Andrew has deep experience in public pensions, having arrived in Denver from Austin, where he was the Deputy Director of the Teacher Retirement System of Texas (TRS). Prior to that, he served as the Benefits and Services Executive Officer at the California State Teachers’ Retirement System (CalSTRS). Further evidencing his leadership role in the world of institutional investors, Andrew was recently elected to the Board of Directors of the Council of Institutional Investors (CII).
As you approach your first anniversary, how are you finding the transition to PERA, which is a bit smaller than TRS, but no less focused on the members and beneficiaries?
The transition from TRS to PERA has been greatly facilitated by a terrific executive team, supportive Board, and welcoming stakeholders. While PERA is a smaller organization than either CalSTRS or TRS in terms of assets under management and the number of both members and beneficiaries, what strikes me as unique is the complexity of the plan. Five divisions within the plan means five sets of distinct stakeholders, each with their own set of concerns. Complexity aside, PERA, like CalSTRS and TRS, is hyperfocused on its members, beneficiaries, and mission, which drives a strong collaborative culture that makes working here a rewarding experience.
What would you say are the biggest challenges you are facing in 2025 as you assist the PERA Board in fulfilling their fiduciary responsibilities?
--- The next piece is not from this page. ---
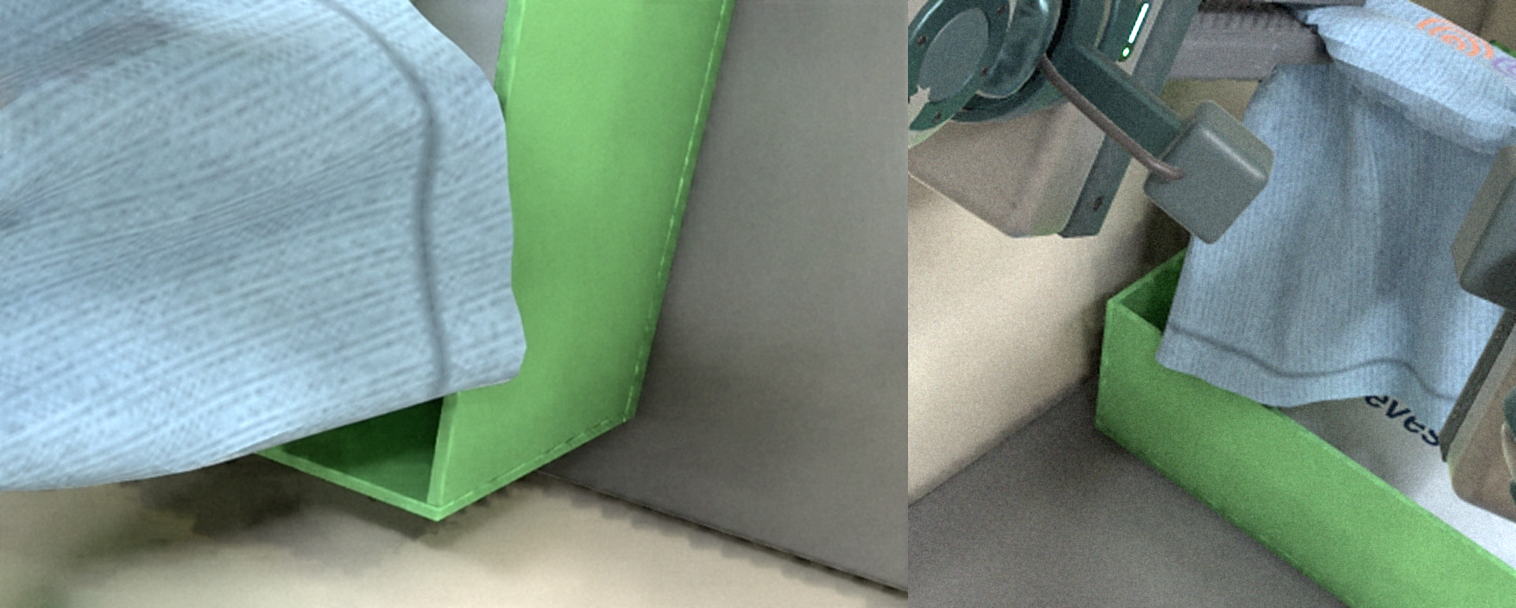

The biggest challenge we’re facing in 2025 is the volatility in the market. PERA’s funded status is below the median of US Public Pension funds, which amplifies market uncertainties and swiftly captures the attention of the plan sponsor (the Colorado General Assembly) and our stakeholders. A big part of my job involves supporting PERA’s Board of Trustees with helpful information and guidance on complex investment, actuarial, and fiduciary concepts; when there’s a lot of noise generated by relatively short-term market events, that cacophony can distract and disrupt focus on PERA’s 30-year horizon and working toward the full funding of the plan.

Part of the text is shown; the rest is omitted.